Le socio-constructivisme n'est ni un mode d'enseignement, ni une méthode, ni une pratique pédagogique. Il n'est pas plus une théorie de l'enseignement. Ce n'est qu'une réponse, celle de l'ensemble de la recherche, à la question générale : qu'est-ce qu'apprendre ? comment les êtres humains apprennent-ils ?

Cette théorie dit que chaque être humain construit sa connaissance. Que tout apprentissage passe par une activité mentale de réorganisation du système de pensée et des connaissances existantes de chacun. Que sans cette activité, aussi invisible qu'intense et complexe, aucun savoir nouveau ne peut être intégré. Elle insiste en outre sur le rôle majeur des interactions sociales pour que cette activité de construction ait lieu (d'où le mot socio ajouté au mot constructivisme).

De Piaget aux travaux les plus récents, la recherche a attesté de l'existence de cette construction et de sa dimension interactive. La contester est aussi absurde qu'affirmer que la Terre est plate. C'est pourquoi aucun expert en processus d'apprentissage ne peut imaginer aujourd'hui un enseignant qui ne verrait pas l'enfant comme constructeur de ses connaissances.

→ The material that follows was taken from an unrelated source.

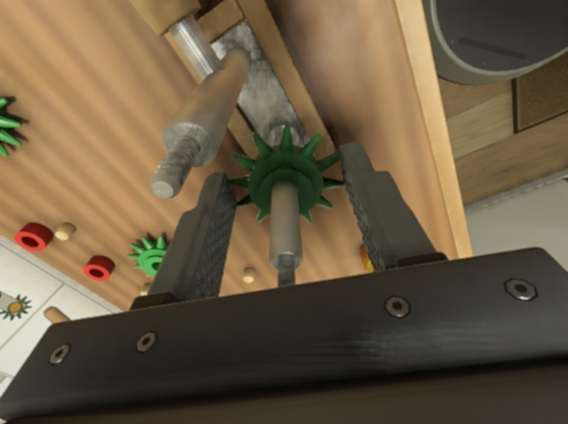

Et c'est pourquoi un des rôles des recherches de la pédagogie, des diverses didactiques et des sciences de l'éducation en général est d'aider les enseignants à mieux observer, stimuler, encadrer, réorienter cette activité mentale des élèves indispensable à l'apprentissage.

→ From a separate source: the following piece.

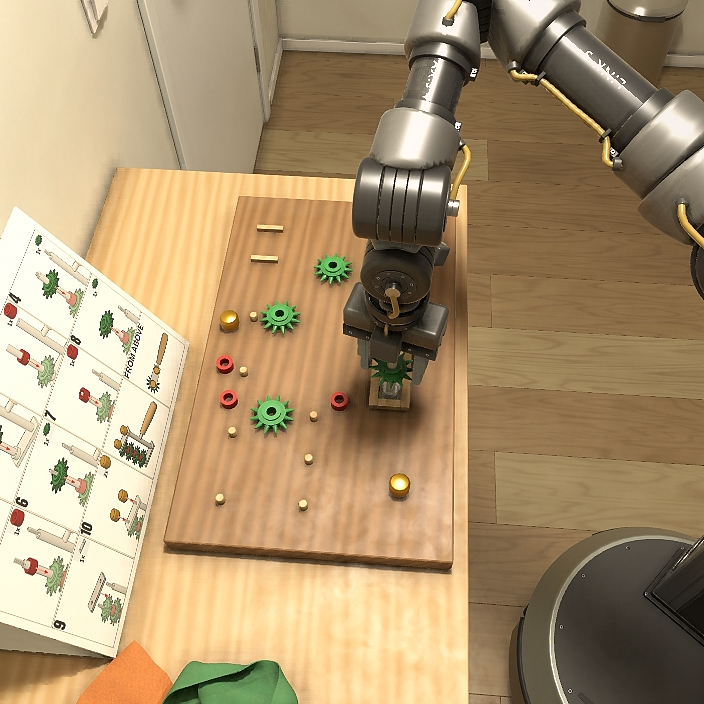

Quand les systèmes éducatifs font du constructivisme leur "théorie de l'apprentissage de référence ", ce qui est une nouveauté, ils font preuve d'intelligence. Et de manière légitime, ils attendent alors de la formation des maîtres qu'elle les instruise du caractère incontournable de la construction active des savoirs.

Pour les enseignants qui ont une formation en sciences sociales et humaines, les théories constructivistes font ainsi désormais partie du savoir professionnel de base, au même titre que la connaissance du métabolisme fait partie de la connaissance d'un médecin. Ils savent donc aussi que le socio-constructivisme est un cadre général à l'intérieur duquel on débat encore de la diversité, de la complexité, de la temporalité, de la visibilité des modes de construction des connaissances. Et savent aussi que la connaissance des processus d'apprentissage ne suffit pas pour savoir comment enseigner, mais qu'elle leur ouvre des possibilités d'action éducative et d'interprétation des difficultés d'apprentissage, riches et prometteuses. Lorsqu'un élève n'apprend pas, ces enseignants cherchent ainsi à savoir ce qui empêche la construction des connaissances. Vérifient la présence des bases, des fondations nécessaires à l'acquisition du nouveau savoir qu'ils doivent transmettre. Et tentent de repérer la présence d'une connaissance fausse mais bien installée quand celle-ci fait obstacle à la compréhension.

Dire qu'un enseignant est constructiviste ou socio-constructiviste devrait ainsi simplement souligner son professionnalisme ; garantir qu'il a compris l'essentiel des théories développées par des chercheurs comme Piaget, Wallon, Vygotski, Bachelard et leurs successeurs ; indiquer aux citoyens que cet enseignant ne prend pas comme référence des théories de l'apprentissage fragiles ou dépassées.

Que se passe-t-il aujourd'hui pour que les adversaires des réformes fassent du constructivisme un épouvantail ? Est-ce parce que l'activité de construction et reconstruction des connaissances va à l'encontre des représentations les plus communes de l'enfant qui apprend ? Ou parce qu'on confond, de bonne ou de mauvaise foi, le constructivisme avec une méthode particulière d'enseignement ?

Une raison plus inquiétante peut aussi exister. Reliée aux enjeux sociaux du constructivisme. Savoir en effet que tout enfant se construit, fabrique activement son intelligence et ses savoirs, n'est donc pas une oie que l'on peut gaver ni une terre glaise à modeler, voilà qui peut être aussi enthousiasmant pour certains qu'insupportable pour d'autres. Nous ne pouvons qu'espérer que les résistances actuelles au socio-constructivisme ne proviennent que de la méconnaissance des théories de l'apprentissage que recouvre ce terme, difficile d'accès il est vrai, ou de l'irritation que suscitent certaines pédagogies simplistes qui s'en réclament.